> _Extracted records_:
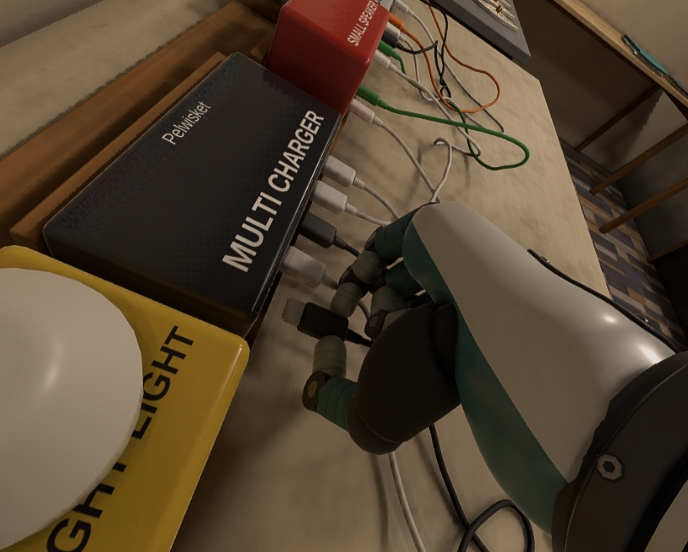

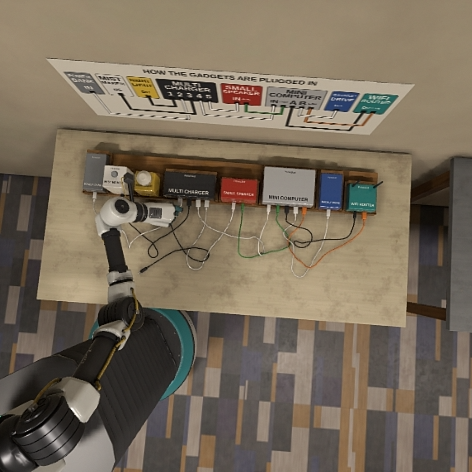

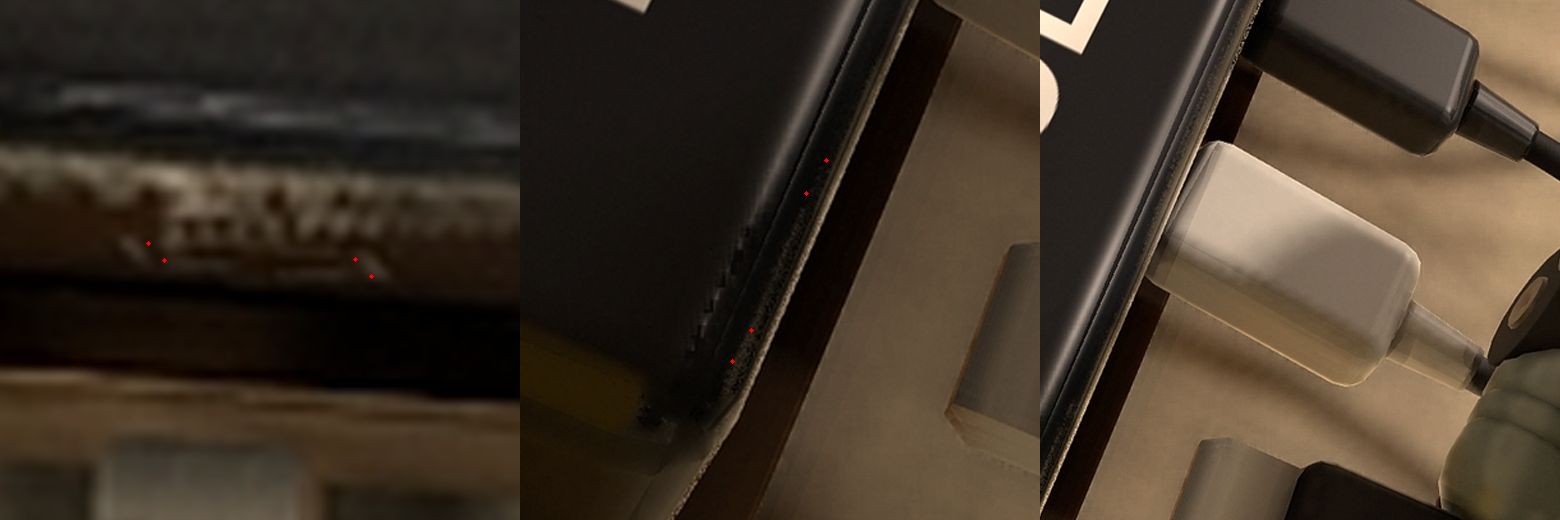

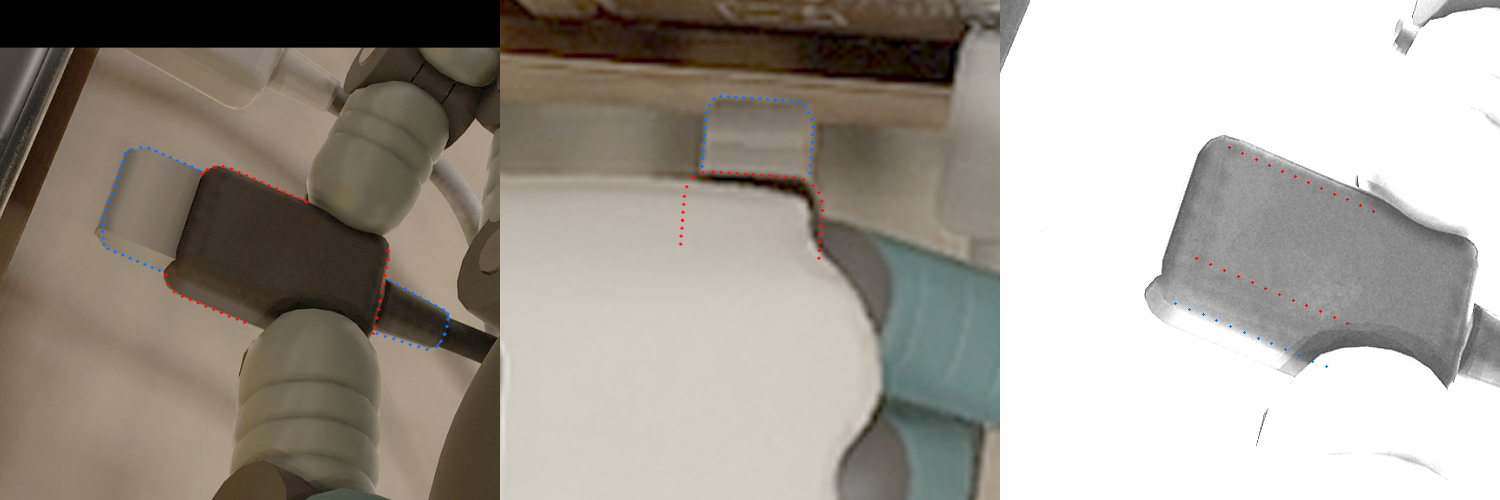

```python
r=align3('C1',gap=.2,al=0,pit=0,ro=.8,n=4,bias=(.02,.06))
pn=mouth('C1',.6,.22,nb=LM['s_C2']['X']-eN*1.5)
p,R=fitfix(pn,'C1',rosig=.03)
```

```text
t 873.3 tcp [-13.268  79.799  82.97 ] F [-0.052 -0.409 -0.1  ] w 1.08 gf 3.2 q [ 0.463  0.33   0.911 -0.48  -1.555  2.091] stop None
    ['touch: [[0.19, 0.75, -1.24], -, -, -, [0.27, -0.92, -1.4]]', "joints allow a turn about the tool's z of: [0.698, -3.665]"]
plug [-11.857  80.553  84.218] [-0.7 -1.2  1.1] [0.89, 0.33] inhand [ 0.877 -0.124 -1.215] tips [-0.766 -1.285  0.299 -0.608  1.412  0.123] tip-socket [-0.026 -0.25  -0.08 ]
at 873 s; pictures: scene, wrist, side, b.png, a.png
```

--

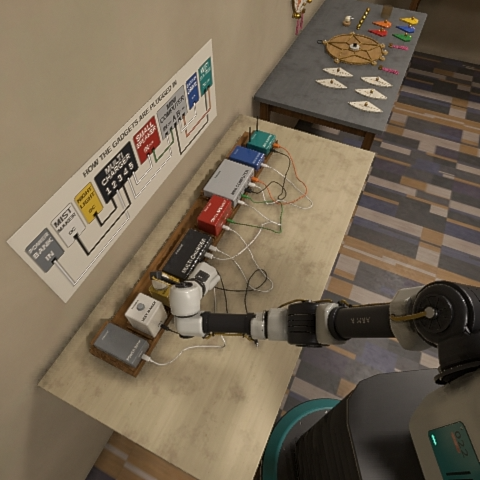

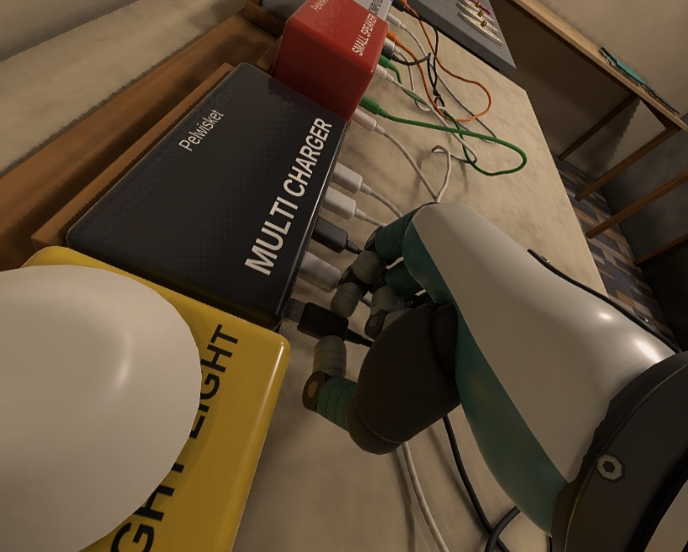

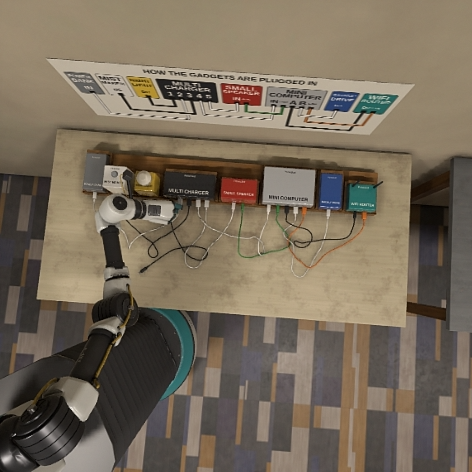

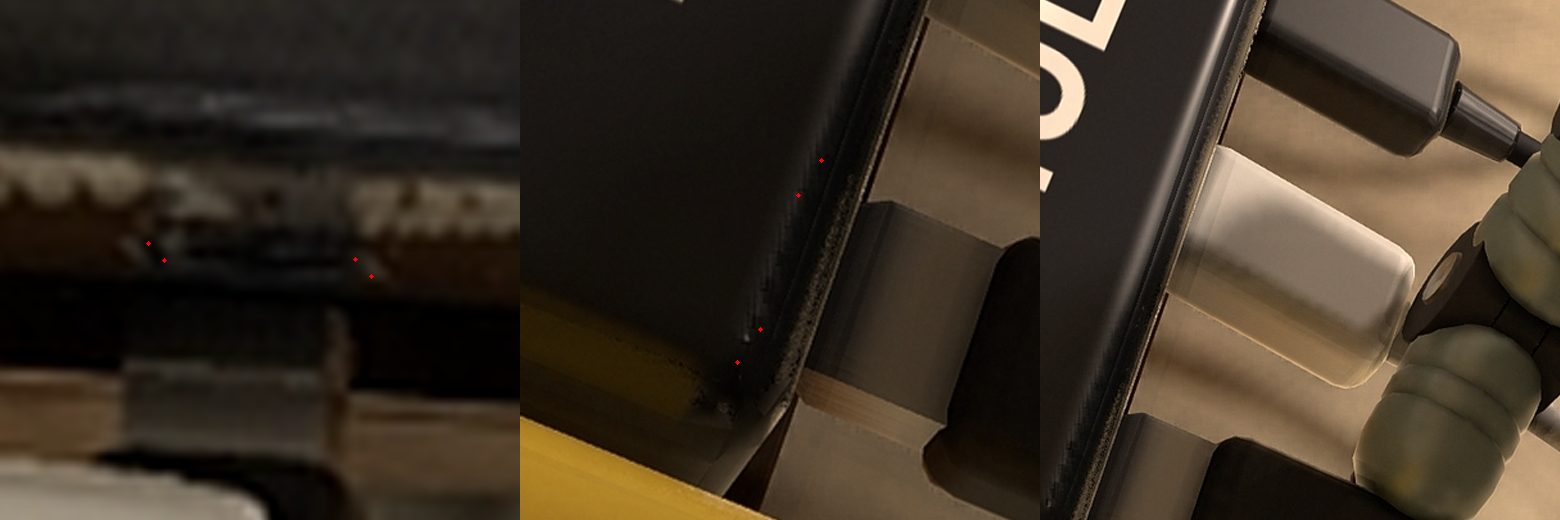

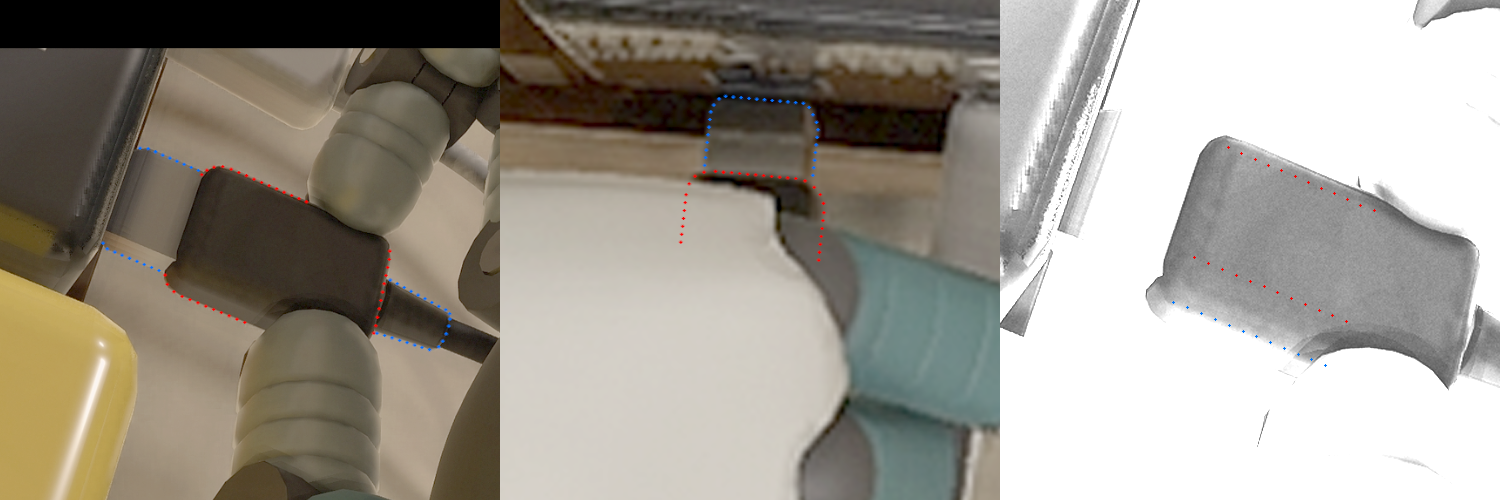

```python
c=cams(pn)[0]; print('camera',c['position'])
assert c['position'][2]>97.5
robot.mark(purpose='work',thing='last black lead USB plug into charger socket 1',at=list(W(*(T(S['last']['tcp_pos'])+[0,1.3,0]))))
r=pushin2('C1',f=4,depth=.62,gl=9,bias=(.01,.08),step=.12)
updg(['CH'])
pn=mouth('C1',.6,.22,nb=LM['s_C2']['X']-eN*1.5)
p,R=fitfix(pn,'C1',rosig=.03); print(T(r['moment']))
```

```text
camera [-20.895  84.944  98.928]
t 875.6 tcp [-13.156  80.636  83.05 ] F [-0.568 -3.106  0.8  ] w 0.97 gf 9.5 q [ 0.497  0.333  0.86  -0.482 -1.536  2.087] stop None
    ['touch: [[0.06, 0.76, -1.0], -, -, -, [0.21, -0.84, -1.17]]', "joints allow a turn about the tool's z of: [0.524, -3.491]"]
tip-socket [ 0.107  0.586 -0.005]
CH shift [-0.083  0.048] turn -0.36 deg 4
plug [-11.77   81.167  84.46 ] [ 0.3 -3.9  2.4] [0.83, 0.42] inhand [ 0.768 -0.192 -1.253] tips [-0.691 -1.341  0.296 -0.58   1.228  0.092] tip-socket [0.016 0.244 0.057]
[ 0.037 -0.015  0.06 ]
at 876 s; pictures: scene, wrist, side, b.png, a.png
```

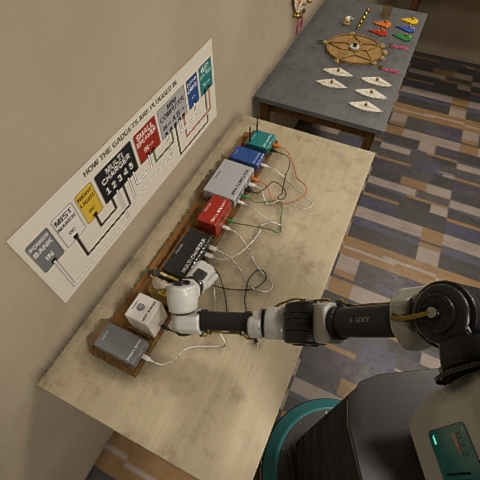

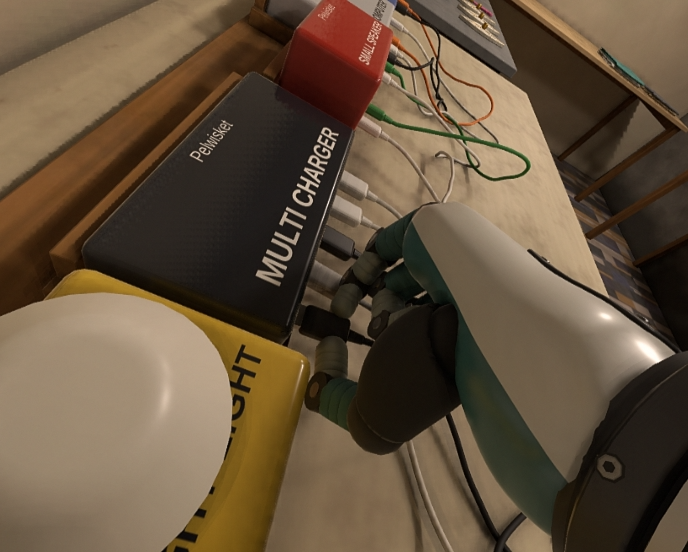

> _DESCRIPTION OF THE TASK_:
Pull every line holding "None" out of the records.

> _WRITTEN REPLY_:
t 873.3 tcp [-13.268  79.799  82.97 ] F [-0.052 -0.409 -0.1  ] w 1.08 gf 3.2 q [ 0.463  0.33   0.911 -0.48  -1.555  2.091] stop None
t 875.6 tcp [-13.156  80.636  83.05 ] F [-0.568 -3.106  0.8  ] w 0.97 gf 9.5 q [ 0.497  0.333  0.86  -0.482 -1.536  2.087] stop None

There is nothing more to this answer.